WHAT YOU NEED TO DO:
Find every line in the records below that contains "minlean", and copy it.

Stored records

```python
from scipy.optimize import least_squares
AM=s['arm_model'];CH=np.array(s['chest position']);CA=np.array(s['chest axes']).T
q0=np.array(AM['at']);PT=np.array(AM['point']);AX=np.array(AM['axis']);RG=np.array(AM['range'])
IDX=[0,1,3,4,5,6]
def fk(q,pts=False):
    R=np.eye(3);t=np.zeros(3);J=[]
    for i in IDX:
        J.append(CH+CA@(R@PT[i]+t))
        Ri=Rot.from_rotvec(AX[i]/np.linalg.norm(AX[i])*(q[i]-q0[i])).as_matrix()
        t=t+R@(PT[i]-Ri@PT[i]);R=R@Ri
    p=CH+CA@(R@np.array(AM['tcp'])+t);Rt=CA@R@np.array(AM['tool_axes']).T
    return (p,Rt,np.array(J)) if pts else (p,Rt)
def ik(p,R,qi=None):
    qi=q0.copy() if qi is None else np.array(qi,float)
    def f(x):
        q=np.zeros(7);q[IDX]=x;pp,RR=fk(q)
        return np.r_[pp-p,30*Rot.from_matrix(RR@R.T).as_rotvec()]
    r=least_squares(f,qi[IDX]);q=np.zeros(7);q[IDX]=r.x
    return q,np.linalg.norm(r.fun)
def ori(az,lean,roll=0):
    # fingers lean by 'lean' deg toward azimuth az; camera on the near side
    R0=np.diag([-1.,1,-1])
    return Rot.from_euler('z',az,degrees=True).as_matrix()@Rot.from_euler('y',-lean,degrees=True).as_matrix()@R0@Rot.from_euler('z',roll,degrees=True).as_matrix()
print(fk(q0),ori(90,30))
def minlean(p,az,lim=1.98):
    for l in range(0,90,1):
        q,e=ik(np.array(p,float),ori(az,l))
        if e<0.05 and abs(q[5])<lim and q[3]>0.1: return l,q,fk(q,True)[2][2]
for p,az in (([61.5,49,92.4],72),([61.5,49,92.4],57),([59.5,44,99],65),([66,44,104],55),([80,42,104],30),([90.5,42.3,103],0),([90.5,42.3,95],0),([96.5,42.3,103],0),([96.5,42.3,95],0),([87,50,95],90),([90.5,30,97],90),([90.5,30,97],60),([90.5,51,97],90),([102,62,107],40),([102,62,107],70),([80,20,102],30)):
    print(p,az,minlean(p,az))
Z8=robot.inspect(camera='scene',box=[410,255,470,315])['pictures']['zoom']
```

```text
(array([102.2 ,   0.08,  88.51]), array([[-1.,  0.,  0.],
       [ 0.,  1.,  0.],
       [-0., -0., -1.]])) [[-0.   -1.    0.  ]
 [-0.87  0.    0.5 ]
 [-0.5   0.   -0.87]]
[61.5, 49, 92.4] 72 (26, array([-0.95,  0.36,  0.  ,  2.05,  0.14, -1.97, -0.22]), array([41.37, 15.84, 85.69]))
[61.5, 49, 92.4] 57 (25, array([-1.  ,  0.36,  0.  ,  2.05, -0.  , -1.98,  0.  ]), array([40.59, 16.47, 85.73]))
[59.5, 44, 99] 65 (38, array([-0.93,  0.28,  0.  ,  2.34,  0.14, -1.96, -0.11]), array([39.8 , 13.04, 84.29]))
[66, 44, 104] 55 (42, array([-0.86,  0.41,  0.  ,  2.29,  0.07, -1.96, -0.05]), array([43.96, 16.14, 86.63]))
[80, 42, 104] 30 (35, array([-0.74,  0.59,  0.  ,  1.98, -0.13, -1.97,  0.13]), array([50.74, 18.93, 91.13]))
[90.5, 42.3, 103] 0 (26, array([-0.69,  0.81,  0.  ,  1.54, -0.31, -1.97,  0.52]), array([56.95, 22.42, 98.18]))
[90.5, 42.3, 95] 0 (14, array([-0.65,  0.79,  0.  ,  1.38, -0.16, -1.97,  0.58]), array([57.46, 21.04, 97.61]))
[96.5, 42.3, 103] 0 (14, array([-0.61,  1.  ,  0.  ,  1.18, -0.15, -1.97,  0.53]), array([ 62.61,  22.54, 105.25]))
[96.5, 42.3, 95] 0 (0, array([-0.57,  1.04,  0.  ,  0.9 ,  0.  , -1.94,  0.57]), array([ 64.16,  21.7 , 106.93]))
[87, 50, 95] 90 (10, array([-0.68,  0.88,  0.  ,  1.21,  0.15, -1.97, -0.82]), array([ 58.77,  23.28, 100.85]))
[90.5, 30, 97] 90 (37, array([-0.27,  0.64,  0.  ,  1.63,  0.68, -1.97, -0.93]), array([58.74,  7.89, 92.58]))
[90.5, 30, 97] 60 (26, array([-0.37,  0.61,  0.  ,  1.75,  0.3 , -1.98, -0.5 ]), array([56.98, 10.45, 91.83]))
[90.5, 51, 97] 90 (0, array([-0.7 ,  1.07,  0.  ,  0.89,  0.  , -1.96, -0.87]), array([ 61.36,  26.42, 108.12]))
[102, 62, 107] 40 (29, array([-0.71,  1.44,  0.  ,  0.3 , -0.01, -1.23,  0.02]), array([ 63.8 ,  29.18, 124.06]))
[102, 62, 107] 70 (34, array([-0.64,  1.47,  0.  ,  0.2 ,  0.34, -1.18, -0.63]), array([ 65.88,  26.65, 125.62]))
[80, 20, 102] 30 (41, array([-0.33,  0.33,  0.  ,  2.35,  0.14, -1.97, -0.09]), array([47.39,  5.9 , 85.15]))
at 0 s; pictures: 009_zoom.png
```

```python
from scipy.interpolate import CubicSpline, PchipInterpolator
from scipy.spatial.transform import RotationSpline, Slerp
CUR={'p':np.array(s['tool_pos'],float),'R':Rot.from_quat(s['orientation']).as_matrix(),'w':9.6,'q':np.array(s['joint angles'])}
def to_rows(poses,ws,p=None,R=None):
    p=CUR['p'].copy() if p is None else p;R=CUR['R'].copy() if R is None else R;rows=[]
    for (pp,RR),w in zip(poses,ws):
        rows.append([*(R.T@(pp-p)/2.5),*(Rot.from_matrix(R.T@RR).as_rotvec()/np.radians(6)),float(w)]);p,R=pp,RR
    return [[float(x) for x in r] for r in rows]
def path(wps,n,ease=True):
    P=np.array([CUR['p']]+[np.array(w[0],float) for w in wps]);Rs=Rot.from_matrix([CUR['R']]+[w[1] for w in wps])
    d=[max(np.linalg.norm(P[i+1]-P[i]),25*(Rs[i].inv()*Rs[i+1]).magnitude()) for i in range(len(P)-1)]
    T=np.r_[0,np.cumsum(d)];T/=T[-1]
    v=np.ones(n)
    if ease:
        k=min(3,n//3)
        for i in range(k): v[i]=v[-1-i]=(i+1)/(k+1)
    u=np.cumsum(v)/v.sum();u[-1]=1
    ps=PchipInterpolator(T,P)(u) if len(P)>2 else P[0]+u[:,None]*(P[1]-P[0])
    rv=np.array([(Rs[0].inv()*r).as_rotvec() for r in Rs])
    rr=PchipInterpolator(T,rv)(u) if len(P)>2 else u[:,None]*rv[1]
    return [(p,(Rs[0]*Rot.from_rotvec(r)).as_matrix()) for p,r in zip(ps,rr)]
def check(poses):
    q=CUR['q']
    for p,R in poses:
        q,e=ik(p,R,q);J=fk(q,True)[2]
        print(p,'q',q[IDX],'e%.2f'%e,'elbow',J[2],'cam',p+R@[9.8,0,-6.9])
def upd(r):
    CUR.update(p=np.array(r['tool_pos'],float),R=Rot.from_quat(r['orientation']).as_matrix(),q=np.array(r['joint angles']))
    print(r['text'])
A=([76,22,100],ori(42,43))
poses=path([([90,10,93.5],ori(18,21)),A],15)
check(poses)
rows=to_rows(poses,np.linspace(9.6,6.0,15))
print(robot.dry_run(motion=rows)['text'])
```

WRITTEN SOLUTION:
def minlean(p,az,lim=1.98):
    print(p,az,minlean(p,az))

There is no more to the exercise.